Prima facie, this looks like just another hosted web service offering a few applications to companies operating on small to Sermedium scale except that EBS is a full-fledged ERP/CRM suite of applications that is scalable and more importantly extensible as per your own organizational and business needs. This makes it a very attractive proposition on paper, but the reality is that EBS found traction amongst large cap companies only due to a host of reasons – the primary one being the cost of operations and maintenance. There are hardly any Oracle implementations in the world where the customer does not need to maintain its own in-house (or further outsourced) IT team to maintain the application. This would include database administrators and the application maintenance team – a sizeable overhead for most companies wishing to opt for Oracle. These factors tilt the balance in favor of small scale bespoke applications that companies opt for a short term solution till they make it into the bigger league.
So let us look at a few factors where ‘on demand’ should have helped Oracle penetrate the small/mid cap market but has not. Say you open a small retail business of products that you manufacture on your own and are trying to finalize an ERP system to use for the same purpose. You would have figures like the number of products you offer to sell, the number of customers that you have currently, the number of invoices that your business needs to be generateevery month, the number of suppliers for your raw goods and the purchasing transactions per month etc. You hear about Oracle on demand – which is an exciting option for sure, but when you look for options available on Oracle on-demand website, it seems more like what every other outsourcing company offers or something where the pricing model is based on size of the application in GB and the storage space required! There is no co-relation whatsoever between the transaction and the quantity of master data in my ERP system to the space requirements for the same. This leaves end-customers looking for external help in evaluating the merits of Oracle vis. a vis. other ERP systems. And that is where consultants such as myself, step in for an evaluation and recommendation phase – which not only costs $’s but also takes a reasonable amount of time that is certainly not well spent. In essence, if Oracle’s service offerings and pricing models would be clearer and understandable to the end customers rather than being cryptic bits of technical write ups then it would eliminate the need of middle men and Oracle would be able to penetrate the small/mid cap markets that it yearns for.
Let us take a look at the pros and cons of proposing a pricing model that is more readable to the end customers:
- Predictability of returns/profit: In case of committing by database space and modules matrix, the predictability is higher since the commitment is specific and measurable. However, presenting the same matrix in terms of entities and the their counts would mean a bit of ambiguity in terms of returns e.g. Customer A wants to use 10 attributes on the invoice database object provided, whereas Customer B wants to use 30 available attributes because of complexity and tracking needs for his organization/business. So one transaction in Customer A’s ERP may take x bytes of space, whereas the one in Customer B’s ERP may take 2x bytes of space. Irrespective, as an end customer I would rather know the per transaction or per entity cost rather than having to compute the same myself and hire external experts for the same.
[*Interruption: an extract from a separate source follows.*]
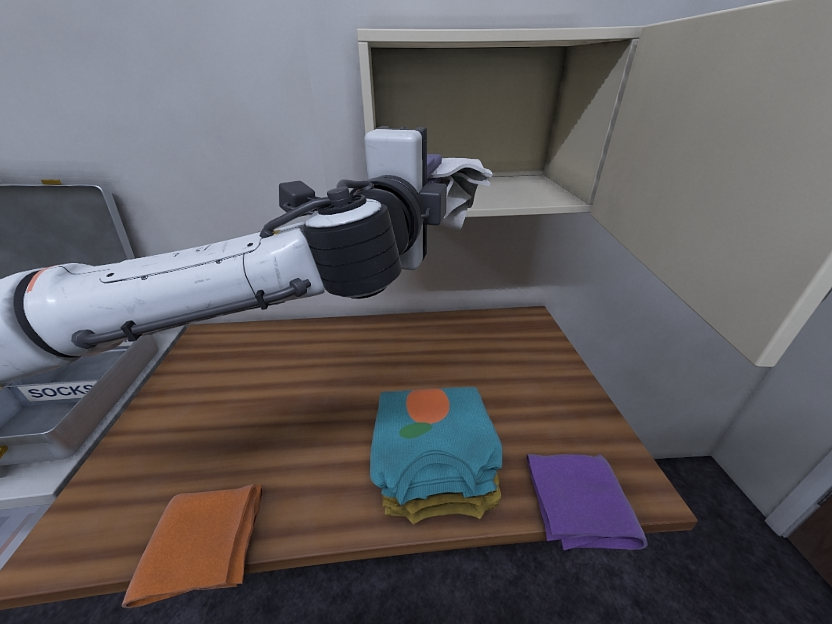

- Appeal of offerings options to the end customer: Choose between options A & B –
Option A: Offerings are as below (Currently available on Oracle on Demand):
i) List of modules – Oracle Receivables, Oracle Payables, Oracle Order Management, Oracle Purchasing, Oracle General Ledger
ii) Space – X dollars per GB
Option B: Offerings as below in a format understandable to the eventual customer
i) Business processes support – Quote to Order, Order to Cash, Plan the Supply Chain, Manage the Business (Financials including AR/AP/GL)
ii) Count of master entities – No. of customers, no. of inventory items, no. of orders per month, no. of invoices per month
Needless to say, option B would win hands down.
Oracle’s rigidity in terms of being a product company is easily visible by the above examples. To penetrate the market of on demand customers, the service offering options need to be much more flexible – perhaps Oracle needs to take a leaf out of the Indian IT outsourcing companies!